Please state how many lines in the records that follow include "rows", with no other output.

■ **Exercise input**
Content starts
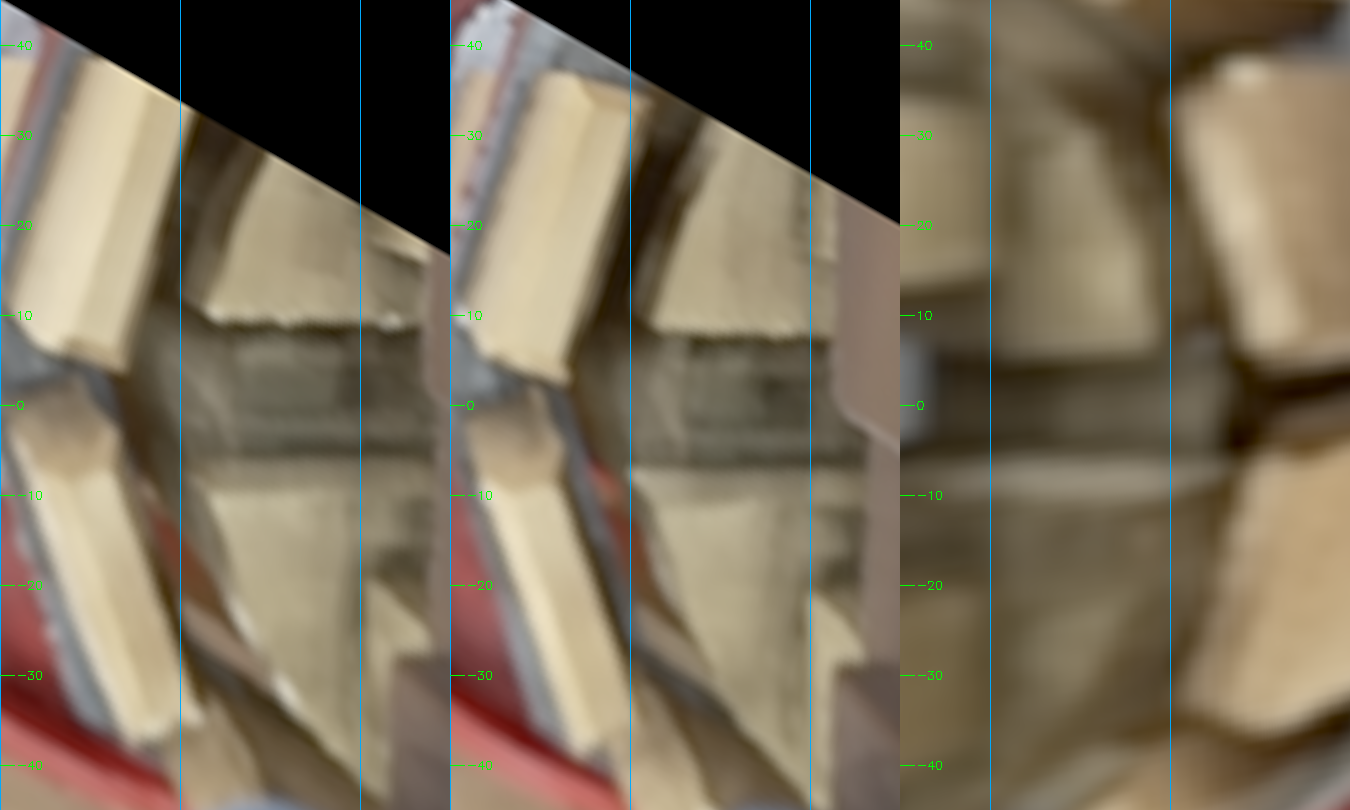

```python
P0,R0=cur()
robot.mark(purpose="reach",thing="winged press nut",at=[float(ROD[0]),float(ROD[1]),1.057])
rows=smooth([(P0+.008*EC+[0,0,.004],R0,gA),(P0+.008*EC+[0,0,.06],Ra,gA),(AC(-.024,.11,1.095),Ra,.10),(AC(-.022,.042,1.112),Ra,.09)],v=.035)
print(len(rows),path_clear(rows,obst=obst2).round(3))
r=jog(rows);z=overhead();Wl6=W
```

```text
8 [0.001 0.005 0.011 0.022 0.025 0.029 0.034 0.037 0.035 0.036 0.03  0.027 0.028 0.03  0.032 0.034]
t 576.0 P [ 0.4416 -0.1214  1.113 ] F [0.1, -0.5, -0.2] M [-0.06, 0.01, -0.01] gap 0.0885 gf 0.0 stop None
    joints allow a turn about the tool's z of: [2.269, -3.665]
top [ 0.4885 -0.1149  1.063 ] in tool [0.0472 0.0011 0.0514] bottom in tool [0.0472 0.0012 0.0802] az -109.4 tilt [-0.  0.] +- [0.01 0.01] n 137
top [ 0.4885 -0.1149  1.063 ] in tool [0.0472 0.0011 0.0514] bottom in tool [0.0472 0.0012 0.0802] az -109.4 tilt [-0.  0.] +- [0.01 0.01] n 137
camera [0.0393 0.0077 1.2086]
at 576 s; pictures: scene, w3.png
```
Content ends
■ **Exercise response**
3